Figure 6.8. Organization of the retroviral Gag precursor. The Gag precursor polyproteins of all retroviruses contain, beginning at the N-terminus, matrix (MA), capsid (CA), and nucleocapsid (NC) domains linked in this order. The gag gene products of the betaretrovirus Mason-Pfizer monkey virus (M-PMV), the alpharetrovirus Rous sarcoma virus (RSV), the gammaretrovirus murine leukemia virus (MuLV), and the lentivirus human immunodeficiency virus (HIV) are shown. The unshaded boxes represent regions of the Gag precursor for which no common functions or locations in the mature virion have been established. However, for the three representatives of the alpha-, beta-, and gammaretroviruses, a late domain function required for pinching off of the virus particle from the cell is located between the MA and CA domains. The specific name associated with the Gag cleavage products is derived from their respective apparent molecular weights (× 10⁻³).
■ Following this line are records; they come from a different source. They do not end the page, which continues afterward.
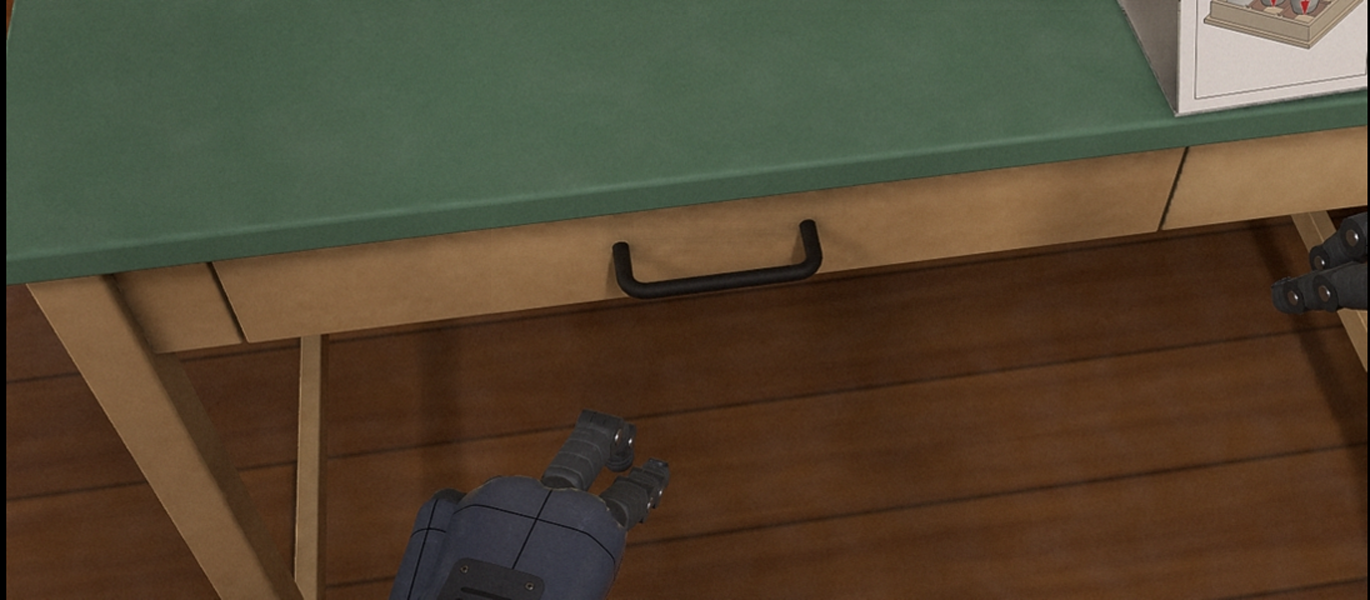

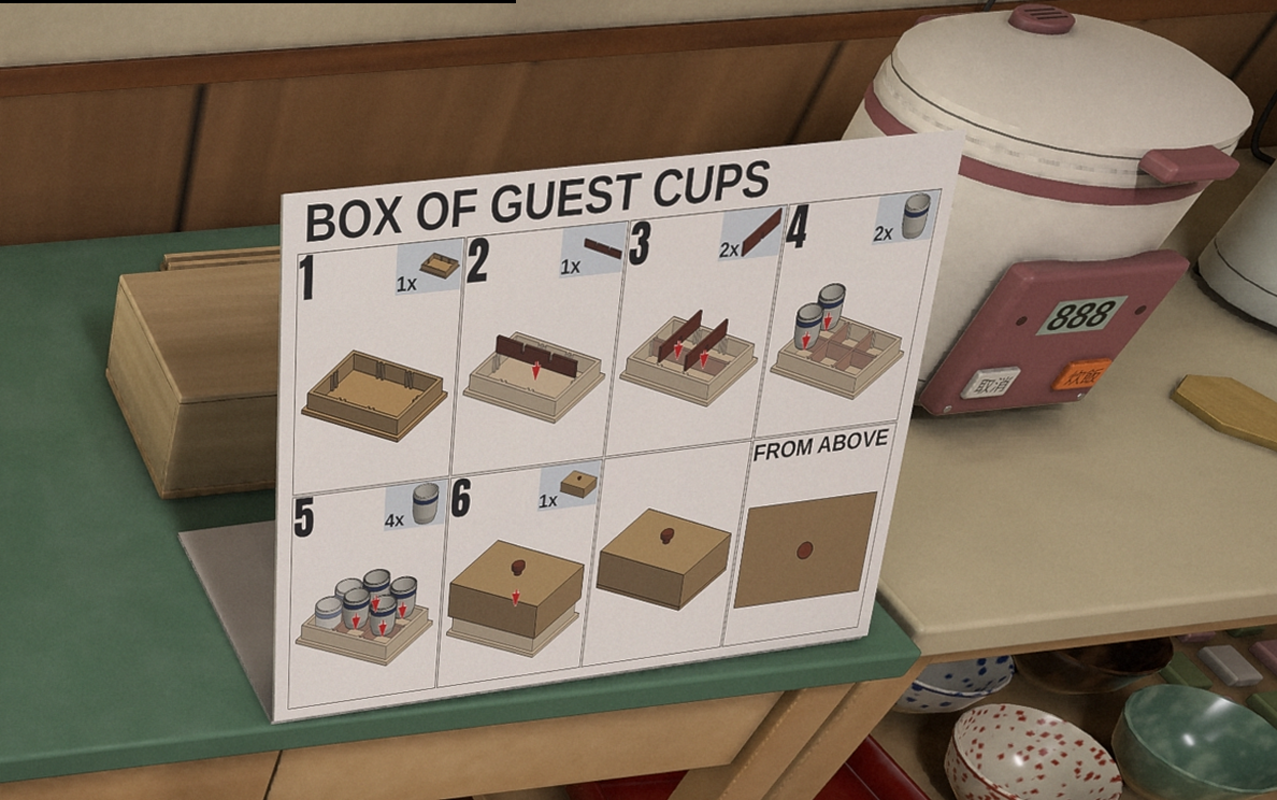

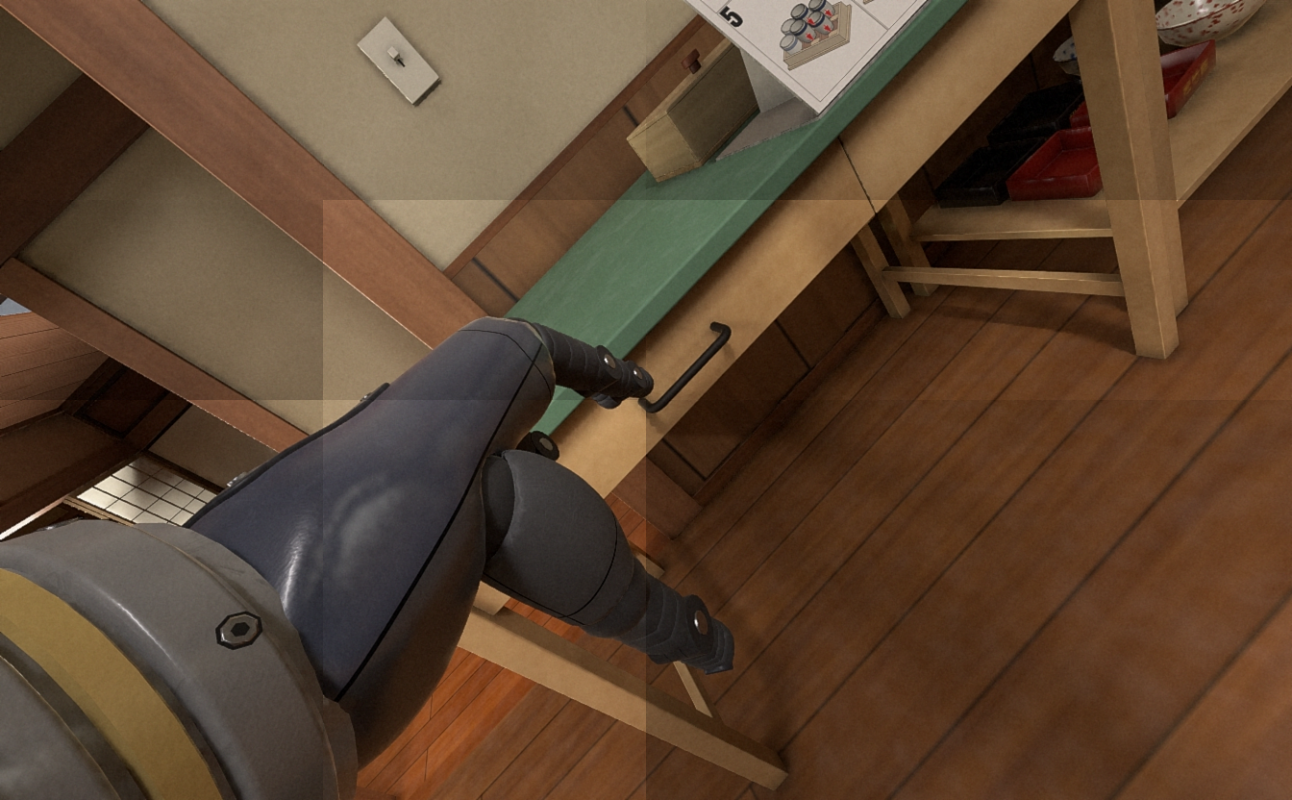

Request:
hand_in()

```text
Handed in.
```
Figure 6.9. Viral assembly at cellular membranes. Schematic representation shows the intracellular locations at which enveloped virus assembly takes place. For each virus that is enveloped at organelles within the secretory pathway, the virions must traverse the remainder of the pathway to be released from the cell. Rotaviruses appear to utilize the ER membrane as a scaffold for assembly of virion proteins—the capsids that form during the assembly process are only transiently enveloped, and nonenveloped particles accumulate in the lumen of the ER. Coronaviruses localize the three membrane proteins (E, M, and S) in the ER–Golgi intermediate compartment, and virus budding occurs into the lumen of this compartment of the secretory pathway. In contrast, the vaccinia virus nucleocapsid appears to be wrapped by a double membrane derived from this compartment [Poxvirus (1)] but remains free in the cytoplasm so that it can then be further enveloped by Golgi-derived membranes [Poxvirus (2)]. Similarly, herpesviruses initially bud into the lumen of the nuclear membrane [Herpesvirus (1)]; however, after fusion and release of the capsid into the cytoplasm, it is re-enveloped by Golgi membranes [Herpesvirus (2)]. The G1 and G2 glycoproteins of bunyaviruses co-localize in the trans-Golgi compartment to direct budding of nucleocapsids at this location. For the retroviruses, which can assemble and release virus particles in the absence of envelope glycoproteins, the envelope glycoproteins appear to direct virus budding to the basolateral plasma membrane of polarized epithelial cells. ER, endoplasmic reticulum.